Pasado el Bicentenario, nuestro país parece estar incorporando nuevos rasgos a su curiosa idiosincrasia política. El más reciente está en las antípodas de los ideales de la gesta de Mayo. Pero antes de condenarlo, intentemos comprenderlo. Sucede que estamos a poco más de un año de las elecciones presidenciales. Surgen candidaturas: unas se afirman, otras se debilitan o diluyen para luego, misteriosamente, recobrar fuerza. Nada es seguro. Por ejemplo, el veloz Carlos Reutemann desmintió con energía que fuera a postularse como candidato y no tardó en recibir la previsible desmentida: “Al final, se decidirá”. Pero si se decide, deberá cumplir con una dura cláusula: estar acusado de algún ilícito. Este requisito parece haberse convertido en algo muy peculiar y muy nuestro. Cuando despunta un presidenciable, los doctos en política criolla se preguntan: “¿Cuántos procesos penales tiene?” y “¿Cuántos tendrá?”.
Pruebas al canto: a) Néstor y Sra. zafaron de la acusación por enriquecimiento ilícito, pero se mantiene el litigio por los dineros de Santa Cruz; b) no bien Cobos se proyectó como un candidato temible, el gobierno le asestó dos causas penales para que aprenda; c) hace pocos días, cayó sobre un Macri desgastado el peso de la Justicia oyarbidesca, acusándolo de asociación ilícita; d) según dicen, Duhalde va camino de postularse: las apuestas están abiertas acerca de los cargos por los que será huésped del banquillo; e) De Narváez, aunque libre de culpa por el affaire de la efedrina, lleva sobre sus hombros la carga de no haber nacido en la Argentina.
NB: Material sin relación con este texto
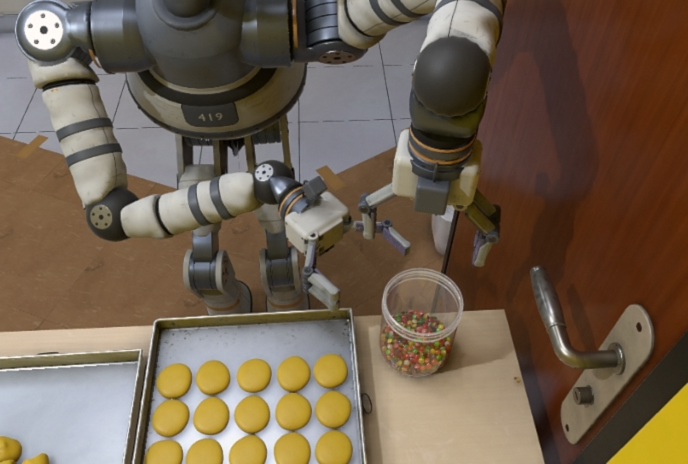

Logró ser desefedrinado, pero no se librará de ser defenestrado; f) en fin, Carlos Menem afirmó varias veces que será candidato. Seamos clementes con el lector y pensemos que, finalmente, cambiará de idea (si es que la tuvo) y se retirará del ruedo. Se dirá que olvido a Lilita, a Pino y a otros. No es así: pienso más bien, que, para el establish-ment político, no son dignos aun de un juicio penal.
Desde hace tiempo, la política argentina abunda en divisiones y alianzas espúreas, en promesas incumplidas y otras miserias. Creo sin embargo que este estado de cosas, que afecta a que lo que se llama por antífrasis nuestra “alta dirigencia política”, pese a no carecer de precedentes, posee rasgos nuevos y, por cierto, nada edificantes. Ante todo, acentúa nuestra baja calidad institucional y empobrece aun más nuestra castigada democracia. Hace varios años que en el debate político se ha sustituido la lógica del mejor argumento por la “lógica” del discurso energúmeno, por la amenaza y, hoy en día, por la denuncia penal, con causa o sin ella.
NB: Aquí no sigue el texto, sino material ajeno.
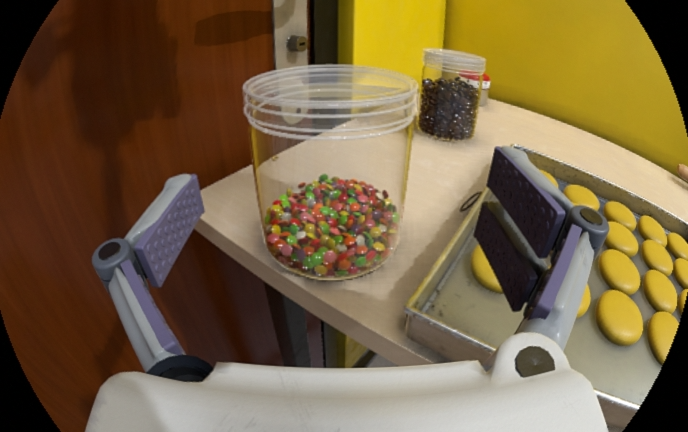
Existe, sin embargo, un rasgo típico en esta situación. A él se alude cuando se habla de la “judicialización” de la política. El término es riesgoso, ya que son abundantes, sobre todo hoy, los delitos cometidos por políticos a ser ventilados en sede judicial. Pero ahora se trata de algo más perverso, que atañe a la vez a la naturaleza de la justicia y de la política. Desde que se recurre a instrumentos jurídicos con el solo fin de destruir al adversario, la justicia, lisa y llanamente, se niega a sí misma. Tratar el menor disenso como una violación a la Ley no puede sino socavar las reglas fundamentales del juego democrático.
La responsablidad, aclaro, no es sólo del Gobierno: en este deplorable festival de acusaciones y contraacusaciones, y en la subsecuente ausencia de debate abierto y leal, participa con entusiasmo, con pocas excepciones, lo más granado de la clase política argentina. Los males, las necesidades del país, cualquier cosa que se parezca a un principio, no tienen importancia. Importa demoler, como sea, al adversario para ganar espacios de poder.
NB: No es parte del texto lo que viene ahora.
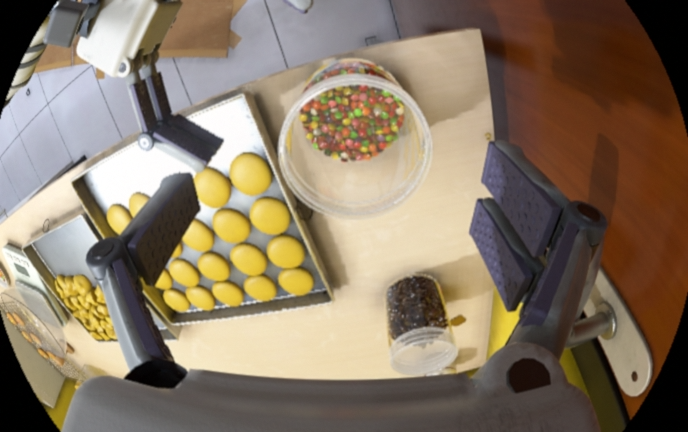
Es difícil ascender al viejo balcón aferrándose a la bienhechora hiedra que embellece la casa. Sin embargo, ese camino sería más digno que el de usurpar las escaleras, eliminar todo obstáculo sin reparar en medios, y abrirse paso así al balcón. Claro que siempre puede ocurrir que un oportuno resbalón haga caer al impostor entre las rejas. Y sería justicia; verdadera justicia.
*Sociólogo. Profesor emérito de la Universidad de Buenos Aires.